In contrast to the Common Core Standards, which created a national furor when they were introduced to all 50 states back in 2009, the new Next Generation Science Standards (NGSS) have been able to have been able to “fly under the radar” since they were introduced in 2013. (To date, only 26 states have adopted NGSS.)
The main difference between the two approaches is that students learning under NGSS will need to focus on developing an ability to analyze problems, evaluate alternatives, and create solutions.
Students learning under NGSS will also be assessed on their ability to apply their acquired knowledge to solve problems – rather than memorize individual facts in preparation for a standardized test.
What Are The Implications Of NextGen STEM For Architects, Designers, And Facility Planners?
What should architects, designers, and facility planners know about next-generation STEM curriculum to make effective design decisions when building new campus facilities at K-12 and college campuses?
Ten Key Design Elements That Support NextGen STEM Schools
We have identified the 10 key design elements that are shaping NextGen STEM school design:
1. Combine Previously Separate Departments Into Large Multidisciplinary Hubs
The biggest design change for STEM educational facilities has come from the realization that the architecture should reflect the multidisciplinary approach of the STEM curriculum.
In other words, where possible, it’s more effective to create larger facilities that blend the constituent STEM disciplines of computer science, mathematics, physics, chemistry, engineering, etc. science and engineering into multidisciplinary “hub” facilities.
Many educational institutions are also taking the opportunity to integrate the arts within new STEM facilities, an approach known as STEAM. This makes a lot of sense, given that many types of art instruction intersect with the “make” culture of STEM, including perspective drawing for 3-D product design, figurative drawing and dance motion game character development, graphic design for user interfaces, drama for presentation skills, and music for video productions.
2. Partner With Outside Organizations And Business
One of the major goals of STEM education is to prepare students for successful technical careers in the workplace.
But, with technology changing so quickly, it’s difficult for educational institutions to keep up with what industry needs from year-to-year.
The solution for many schools is to create direct partnerships with outside businesses and other organizations to integrate industry knowledge with the school curriculum.
Students also benefit by making direct contact with individuals working in the industry, whether through industry presentations, open houses, mentorships, or internships.
This is especially important for women and economically disadvantaged minorities who may not have had enough exposure to careers in science and technology to realize how many opportunities exist for them to pursue STEM classes that can lead to a rewarding future career.

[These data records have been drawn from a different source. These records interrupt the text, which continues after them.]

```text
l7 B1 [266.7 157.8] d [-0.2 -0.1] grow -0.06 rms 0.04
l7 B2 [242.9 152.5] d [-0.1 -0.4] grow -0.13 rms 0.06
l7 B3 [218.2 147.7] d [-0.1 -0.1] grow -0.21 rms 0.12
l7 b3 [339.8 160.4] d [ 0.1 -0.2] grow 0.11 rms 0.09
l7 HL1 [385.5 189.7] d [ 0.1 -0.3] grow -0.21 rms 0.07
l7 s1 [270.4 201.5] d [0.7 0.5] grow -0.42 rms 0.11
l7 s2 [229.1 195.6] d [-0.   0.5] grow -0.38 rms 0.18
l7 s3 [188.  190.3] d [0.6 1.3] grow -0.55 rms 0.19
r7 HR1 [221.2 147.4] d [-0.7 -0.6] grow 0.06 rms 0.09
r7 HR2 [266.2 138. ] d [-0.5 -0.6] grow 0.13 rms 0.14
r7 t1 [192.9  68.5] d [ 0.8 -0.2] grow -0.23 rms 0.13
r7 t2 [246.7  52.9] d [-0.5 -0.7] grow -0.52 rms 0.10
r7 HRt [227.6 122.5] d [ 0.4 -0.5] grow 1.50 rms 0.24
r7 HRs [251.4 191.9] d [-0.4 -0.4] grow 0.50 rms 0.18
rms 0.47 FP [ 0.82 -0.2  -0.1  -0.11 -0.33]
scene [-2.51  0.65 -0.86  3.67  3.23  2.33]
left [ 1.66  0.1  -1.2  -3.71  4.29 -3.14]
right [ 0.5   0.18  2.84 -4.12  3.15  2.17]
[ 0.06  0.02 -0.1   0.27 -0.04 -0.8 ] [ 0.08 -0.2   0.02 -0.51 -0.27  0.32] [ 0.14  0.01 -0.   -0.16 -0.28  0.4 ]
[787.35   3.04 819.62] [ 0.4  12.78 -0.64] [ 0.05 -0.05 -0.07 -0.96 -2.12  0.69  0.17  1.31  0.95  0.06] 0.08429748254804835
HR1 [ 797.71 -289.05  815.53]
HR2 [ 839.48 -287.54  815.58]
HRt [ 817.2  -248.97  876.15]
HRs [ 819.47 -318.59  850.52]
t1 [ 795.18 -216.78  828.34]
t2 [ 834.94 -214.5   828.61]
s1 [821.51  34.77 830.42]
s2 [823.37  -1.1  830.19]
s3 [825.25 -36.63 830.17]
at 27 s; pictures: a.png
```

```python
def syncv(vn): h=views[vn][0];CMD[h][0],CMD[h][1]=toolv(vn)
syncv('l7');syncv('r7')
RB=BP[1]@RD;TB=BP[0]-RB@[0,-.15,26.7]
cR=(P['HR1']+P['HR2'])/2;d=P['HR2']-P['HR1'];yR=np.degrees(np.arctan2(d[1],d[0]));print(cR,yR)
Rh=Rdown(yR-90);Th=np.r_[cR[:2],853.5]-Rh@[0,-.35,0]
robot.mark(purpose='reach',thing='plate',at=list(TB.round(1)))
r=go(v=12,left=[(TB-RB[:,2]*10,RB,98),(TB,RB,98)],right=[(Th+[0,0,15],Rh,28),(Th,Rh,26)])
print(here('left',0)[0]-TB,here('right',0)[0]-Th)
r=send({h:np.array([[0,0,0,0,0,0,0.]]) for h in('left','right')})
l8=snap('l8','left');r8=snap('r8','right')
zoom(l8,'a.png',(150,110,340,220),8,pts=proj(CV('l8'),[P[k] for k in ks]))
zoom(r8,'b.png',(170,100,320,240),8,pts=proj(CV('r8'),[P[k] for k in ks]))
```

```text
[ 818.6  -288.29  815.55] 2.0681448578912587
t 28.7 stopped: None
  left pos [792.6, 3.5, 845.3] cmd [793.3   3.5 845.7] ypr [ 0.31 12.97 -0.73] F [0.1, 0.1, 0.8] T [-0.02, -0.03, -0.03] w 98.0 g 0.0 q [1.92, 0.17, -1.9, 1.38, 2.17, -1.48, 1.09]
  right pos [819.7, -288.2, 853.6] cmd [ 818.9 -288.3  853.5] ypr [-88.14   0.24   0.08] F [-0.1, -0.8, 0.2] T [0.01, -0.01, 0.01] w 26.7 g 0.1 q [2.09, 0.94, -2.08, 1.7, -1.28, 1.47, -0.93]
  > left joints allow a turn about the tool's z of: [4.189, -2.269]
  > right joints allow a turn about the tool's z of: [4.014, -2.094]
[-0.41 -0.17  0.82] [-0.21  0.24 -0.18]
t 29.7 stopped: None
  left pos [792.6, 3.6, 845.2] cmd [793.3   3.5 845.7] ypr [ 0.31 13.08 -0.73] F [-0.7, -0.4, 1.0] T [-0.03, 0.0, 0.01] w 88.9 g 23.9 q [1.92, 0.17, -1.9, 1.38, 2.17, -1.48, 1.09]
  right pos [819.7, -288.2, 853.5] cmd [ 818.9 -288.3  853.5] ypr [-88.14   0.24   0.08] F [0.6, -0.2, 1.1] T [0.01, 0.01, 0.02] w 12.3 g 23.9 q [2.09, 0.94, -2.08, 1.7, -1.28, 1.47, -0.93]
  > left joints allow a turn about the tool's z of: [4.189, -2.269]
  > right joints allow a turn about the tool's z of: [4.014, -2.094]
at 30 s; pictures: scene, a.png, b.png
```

3. Pursue A New Approach To Funding That Turns Architecture Programming Upside Down
The traditional approach used by architects and designers to identify the architectural programming requirements for a new STEM facility typically began by interviewing faculty members in a particular department to identify their wishes, needs, and budget requirements for a new building.
What typically emerged from this approach was a proposal for a new building that was slightly bigger than the one it was replacing.
This “silo” approach – of focusing on only one department at a time – also results in a missed opportunity to create a truly transformative solution for STEM instruction across the entire institution.